Le Cameroun lève le BESC pour fluidifier le transit sur les corridors de Douala

Une décision stratégique a été prise par le Conseil national des chargeurs du Cameroun (CNCC), répondant ainsi aux attentes des acteurs économiques de la sous-région. Le BESC, ou Bordereau électronique de suivi des cargaisons, n’est plus obligatoire, jusqu’à nouvel ordre, pour les flux de transit empruntant les corridors Douala-N’Djamena et Douala-Bangui. Cette mesure impacte l’intégralité de la chaîne logistique : chargeurs, commissionnaires en douane agréés, transitaires et transporteurs opérant sur les marchandises destinées au Tchad et à la République centrafricaine, transitant par le territoire camerounais.

Lancé en 2006, le BESC avait pour objectif initial de renforcer la traçabilité des marchandises, de clarifier les coûts de transport et d’enrichir les bases de données statistiques sur les échanges commerciaux. Cependant, son application aux cargaisons en simple transit a généré des tensions persistantes avec les opérateurs tchadiens et centrafricains. Ces derniers critiquaient l’empilement de formalités et de frais supplémentaires sur le trajet vers le port de Douala, rendant la procédure moins fluide.

Une avancée majeure issue du forum tripartite de N’Djamena

Cette décision de suspendre le bordereau découle directement des conclusions du 5e forum tripartite Tchad-Cameroun-République centrafricaine, qui s’est tenu en mai 2026 à N’Djamena. Cette importante réunion, axée sur l’optimisation du transit sur le corridor transcamerounais, avait identifié les obstacles techniques et administratifs entravant la circulation fluide des marchandises entre Douala, N’Djamena et Bangui.

Les problèmes rencontrés étaient en partie dus à une interconnexion insuffisante des systèmes d’information entre les différents conseils des chargeurs de la zone CEMAC. Paradoxalement, un instrument créé pour faciliter le suivi des cargaisons avait fini par complexifier les opérations. La suspension du BESC répond ainsi à des impératifs à la fois techniques et politiques, dans l’attente d’une harmonisation effective des plateformes informatiques à l’échelle régionale.

Les gouvernements tchadien et centrafricain, qui militaient depuis des années pour une simplification des formalités douanières à Douala, perçoivent cette décision comme un signe encourageant. Il est cependant important de noter que cette mesure n’affecte pas les dispositifs de traçabilité sous la responsabilité de l’administration douanière camerounaise, lesquels restent pleinement actifs pour toutes les cargaisons en transit.
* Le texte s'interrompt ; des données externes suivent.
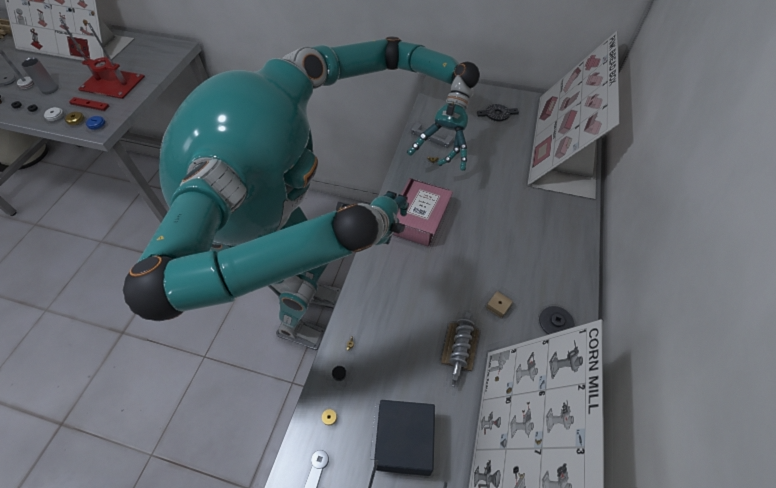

Un enjeu économique majeur : 410 milliards de FCFA de recettes

Pour Yaoundé, l’enjeu dépasse le simple symbole. Les services douaniers camerounais estiment à plus de 410 milliards de FCFA les revenus annuels provenant du transit des marchandises du Tchad et de la République centrafricaine. Cette source de revenus substantielle est intrinsèquement liée au port de Douala, qui représente la principale porte d’accès maritime pour l’arrière-pays sahélien et centrafricain. Une diminution de la compétitivité de ce corridor pourrait entraîner un déplacement progressif des flux commerciaux, menaçant ainsi ces précieuses recettes.

Ce risque est bien réel. N’Djamena étudie depuis plusieurs années des options logistiques alternatives, notamment en utilisant le port de Lagos au Nigeria ou les routes traversant le Soudan. De son côté, Bangui envisage régulièrement le corridor congolais via Pointe-Noire. Dans ce marché hautement concurrentiel, toute formalité jugée superflue renforce l’argument en faveur de la diversification des voies d’accès à la mer. La suppression du BESC pour les marchandises en transit représente donc un acte à la fois défensif et facilitateur pour le Cameroun.

Un pas en avant, mais des défis persistants

Malgré l’accueil favorable des transporteurs et chargeurs de la sous-région, qui saluent cette initiative, ils soulignent que d’autres réformes restent impératives. La multiplicité des contrôles sur l’axe Douala-N’Djamena, les irrégularités constatées aux postes de police et de douane, ainsi que les délais de traitement au port, continuent d’alourdir considérablement les coûts logistiques. Sans une résolution de ces obstacles structurels, l’impact positif de la suspension du BESC pourrait rester marginal.

Pour les autorités camerounaises, l’enjeu majeur est désormais de concilier la simplification des démarches administratives et une rigueur dans l’application des règlements. La modernisation des systèmes d’information, une meilleure coordination entre les services et la diminution des contrôles superflus seront déterminantes pour que le corridor transcamerounais conserve sa position de choix pour le transport de marchandises vers le Tchad et la République centrafricaine. La suppression du BESC marque ainsi le début d’un programme de réformes plus vaste, très attendu par les opérateurs de la CEMAC. Cette mesure est entrée en vigueur immédiatement et le restera jusqu’à une nouvelle décision du CNCC.